If you’d have asked me even a month ago if I thought I’d ever feel anything for the latter two, I’d have laughed in your face.
But here we are.
One broken woman.
Three very dangerous men.
What could possibly go wrong?
Lowering the pen, I close the notebook feeling… lighter, I guess
My feelings over the past three weeks have been nothing but a roller coaster. They’ve been up, down, and thrown all around. I’ve been incredibly high and also unbelievably low.
But figuring out how I feel about my men has helped to settle something inside me.
I’ll always love Mav, that has never been in question.
But the magnetism I felt toward JD from early on in my time here, and the irritation and anger toward Reid, even if much of it was faked, have all smoothed out into one overriding feeling.
It’s as overwhelming as it is surprising.
But also, it feels like the most natural thing in the world.
When we’re together, everything feels right.
Even if I do want to throttle them with my bare hands.
Turning my attention back to my sleeping husband, I watch him as the rain continues to hit the window behind him.
I try to imagine him standing up to Reid and JD back at the safe house, telling them that they were wrong for wanting to keep me in the dark.
Just a few weeks ago, any kind of rational conversation among the three of them would be unbelievable. But now, despite the discussion not going Mav’s way, I know that Reid, in some capacity at least, would have listened.
I sit there for the longest time with my head spinning, but thankfully, as the time passes, my anger and fear continue to lessen.
Eventually, my need to get something to eat and drink gets the better of me, and I’m forced to abandon my notebook and pen on the table and slip out of the room.
Halfway down the stairs, the comforting scent of Reid’s cooking fills my nose and it makes my stomach growl.
Eating with everyone in the safe house feels like a lifetime ago now.
The rich tomatoey scent only gets stronger as I approach the kitchen and the growing volume of voices.
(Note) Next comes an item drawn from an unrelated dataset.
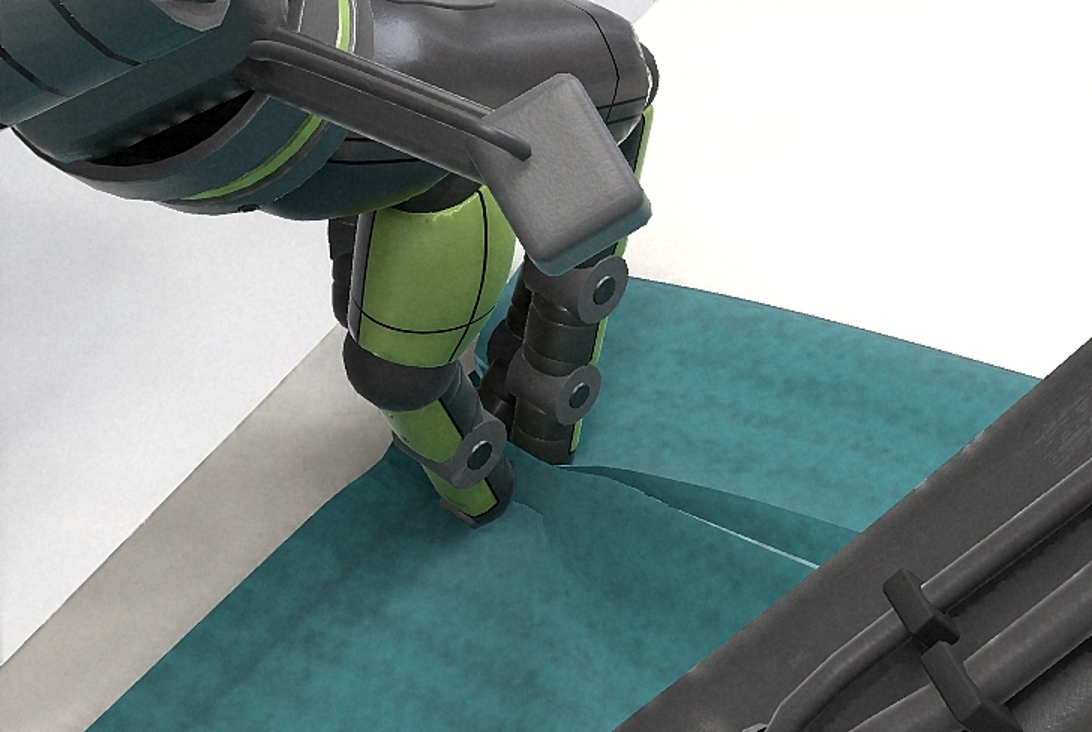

Reid, JD, and Aubrey banter back and forth, all of them giving as good as they get and laughing all the while.
The sounds of their happiness make the hairs on the back of my neck lift.
I step into the doorway unnoticed, allowing me a rare few seconds to study these mind-blowing people in their relaxed state.
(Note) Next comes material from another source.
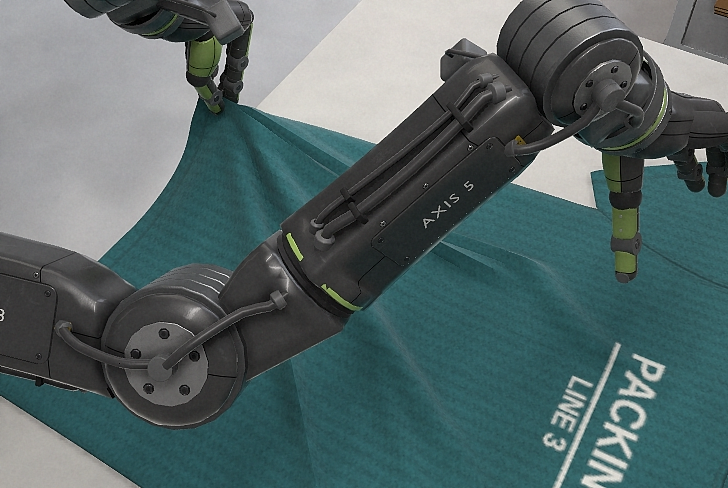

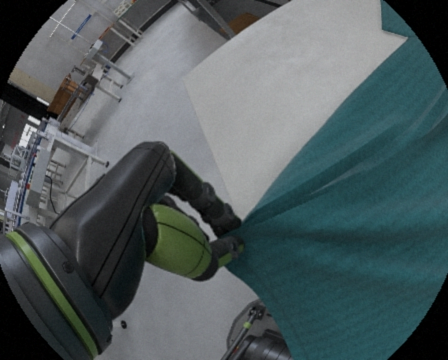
My heart thumps against my ribs as I run my eyes over Reid and JD, who are sitting on the same couch, both laughing with wide smiles on their faces.
Any evidence of the recent stress and drama they’ve been through has been momentarily banished as they enjoy themselves.
It’s mesmerizing.
I don’t move. Hell, I don’t think I even breathe as I watch them, but something alerts Griff to my presence and he turns his dark eyes on me.
My breath catches as his lips twitch in greeting.